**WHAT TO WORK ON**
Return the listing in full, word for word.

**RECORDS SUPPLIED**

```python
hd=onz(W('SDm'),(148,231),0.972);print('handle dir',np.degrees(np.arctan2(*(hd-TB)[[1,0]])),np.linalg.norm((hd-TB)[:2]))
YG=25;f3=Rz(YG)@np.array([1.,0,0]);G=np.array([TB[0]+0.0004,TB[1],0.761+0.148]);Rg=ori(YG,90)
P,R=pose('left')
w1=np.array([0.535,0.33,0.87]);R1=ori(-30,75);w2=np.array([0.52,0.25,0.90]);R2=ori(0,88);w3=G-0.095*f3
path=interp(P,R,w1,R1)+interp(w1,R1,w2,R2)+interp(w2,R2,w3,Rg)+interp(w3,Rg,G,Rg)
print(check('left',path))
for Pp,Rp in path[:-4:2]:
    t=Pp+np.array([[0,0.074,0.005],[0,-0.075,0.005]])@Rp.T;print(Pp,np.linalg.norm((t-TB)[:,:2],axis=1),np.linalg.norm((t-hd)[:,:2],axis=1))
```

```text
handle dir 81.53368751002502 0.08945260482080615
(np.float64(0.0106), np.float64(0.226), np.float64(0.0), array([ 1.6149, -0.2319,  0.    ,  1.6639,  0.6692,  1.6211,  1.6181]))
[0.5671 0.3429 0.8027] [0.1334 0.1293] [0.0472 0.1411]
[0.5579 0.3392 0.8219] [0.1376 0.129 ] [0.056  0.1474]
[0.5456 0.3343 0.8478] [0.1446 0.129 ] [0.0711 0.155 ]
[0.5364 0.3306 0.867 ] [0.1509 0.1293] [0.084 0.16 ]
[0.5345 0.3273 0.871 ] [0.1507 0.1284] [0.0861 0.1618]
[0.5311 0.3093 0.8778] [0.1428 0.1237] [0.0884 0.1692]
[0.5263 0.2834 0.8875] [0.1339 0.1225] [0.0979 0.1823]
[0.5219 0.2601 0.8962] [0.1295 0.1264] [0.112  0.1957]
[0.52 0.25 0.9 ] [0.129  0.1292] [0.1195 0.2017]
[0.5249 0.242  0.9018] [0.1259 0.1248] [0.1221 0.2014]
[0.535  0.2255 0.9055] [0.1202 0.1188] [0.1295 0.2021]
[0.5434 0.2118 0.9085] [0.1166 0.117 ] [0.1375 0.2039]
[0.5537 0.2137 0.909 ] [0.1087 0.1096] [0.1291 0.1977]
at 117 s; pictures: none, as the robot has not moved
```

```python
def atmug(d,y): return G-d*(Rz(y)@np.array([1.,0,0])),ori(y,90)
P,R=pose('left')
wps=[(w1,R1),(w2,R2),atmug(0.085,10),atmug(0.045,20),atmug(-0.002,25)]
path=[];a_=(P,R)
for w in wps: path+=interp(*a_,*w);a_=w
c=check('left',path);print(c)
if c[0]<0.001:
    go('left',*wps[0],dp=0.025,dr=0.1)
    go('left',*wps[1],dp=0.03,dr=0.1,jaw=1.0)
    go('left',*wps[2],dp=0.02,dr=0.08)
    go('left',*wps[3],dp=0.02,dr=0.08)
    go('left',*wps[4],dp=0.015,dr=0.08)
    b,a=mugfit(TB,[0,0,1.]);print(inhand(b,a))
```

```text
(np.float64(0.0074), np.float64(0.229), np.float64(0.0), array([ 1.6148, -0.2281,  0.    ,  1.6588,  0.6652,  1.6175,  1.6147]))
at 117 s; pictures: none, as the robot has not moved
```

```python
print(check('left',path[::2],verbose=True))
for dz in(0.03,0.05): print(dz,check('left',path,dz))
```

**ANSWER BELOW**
```python
hd=onz(W('SDm'),(148,231),0.972);print('handle dir',np.degrees(np.arctan2(*(hd-TB)[[1,0]])),np.linalg.norm((hd-TB)[:2]))
YG=25;f3=Rz(YG)@np.array([1.,0,0]);G=np.array([TB[0]+0.0004,TB[1],0.761+0.148]);Rg=ori(YG,90)
P,R=pose('left')
w1=np.array([0.535,0.33,0.87]);R1=ori(-30,75);w2=np.array([0.52,0.25,0.90]);R2=ori(0,88);w3=G-0.095*f3
path=interp(P,R,w1,R1)+interp(w1,R1,w2,R2)+interp(w2,R2,w3,Rg)+interp(w3,Rg,G,Rg)
print(check('left',path))
for Pp,Rp in path[:-4:2]:
    t=Pp+np.array([[0,0.074,0.005],[0,-0.075,0.005]])@Rp.T;print(Pp,np.linalg.norm((t-TB)[:,:2],axis=1),np.linalg.norm((t-hd)[:,:2],axis=1))
```

```text
handle dir 81.53368751002502 0.08945260482080615
(np.float64(0.0106), np.float64(0.226), np.float64(0.0), array([ 1.6149, -0.2319,  0.    ,  1.6639,  0.6692,  1.6211,  1.6181]))
[0.5671 0.3429 0.8027] [0.1334 0.1293] [0.0472 0.1411]
[0.5579 0.3392 0.8219] [0.1376 0.129 ] [0.056  0.1474]
[0.5456 0.3343 0.8478] [0.1446 0.129 ] [0.0711 0.155 ]
[0.5364 0.3306 0.867 ] [0.1509 0.1293] [0.084 0.16 ]
[0.5345 0.3273 0.871 ] [0.1507 0.1284] [0.0861 0.1618]
[0.5311 0.3093 0.8778] [0.1428 0.1237] [0.0884 0.1692]
[0.5263 0.2834 0.8875] [0.1339 0.1225] [0.0979 0.1823]
[0.5219 0.2601 0.8962] [0.1295 0.1264] [0.112  0.1957]
[0.52 0.25 0.9 ] [0.129  0.1292] [0.1195 0.2017]
[0.5249 0.242  0.9018] [0.1259 0.1248] [0.1221 0.2014]
[0.535  0.2255 0.9055] [0.1202 0.1188] [0.1295 0.2021]
[0.5434 0.2118 0.9085] [0.1166 0.117 ] [0.1375 0.2039]
[0.5537 0.2137 0.909 ] [0.1087 0.1096] [0.1291 0.1977]
at 117 s; pictures: none, as the robot has not moved
```

```python
def atmug(d,y): return G-d*(Rz(y)@np.array([1.,0,0])),ori(y,90)
P,R=pose('left')
wps=[(w1,R1),(w2,R2),atmug(0.085,10),atmug(0.045,20),atmug(-0.002,25)]
path=[];a_=(P,R)
for w in wps: path+=interp(*a_,*w);a_=w
c=check('left',path);print(c)
if c[0]<0.001:
    go('left',*wps[0],dp=0.025,dr=0.1)
    go('left',*wps[1],dp=0.03,dr=0.1,jaw=1.0)
    go('left',*wps[2],dp=0.02,dr=0.08)
    go('left',*wps[3],dp=0.02,dr=0.08)
    go('left',*wps[4],dp=0.015,dr=0.08)
    b,a=mugfit(TB,[0,0,1.]);print(inhand(b,a))
```

```text
(np.float64(0.0074), np.float64(0.229), np.float64(0.0), array([ 1.6148, -0.2281,  0.    ,  1.6588,  0.6652,  1.6175,  1.6147]))
at 117 s; pictures: none, as the robot has not moved
```

```python
print(check('left',path[::2],verbose=True))
for dz in(0.03,0.05): print(dz,check('left',path,dz))
```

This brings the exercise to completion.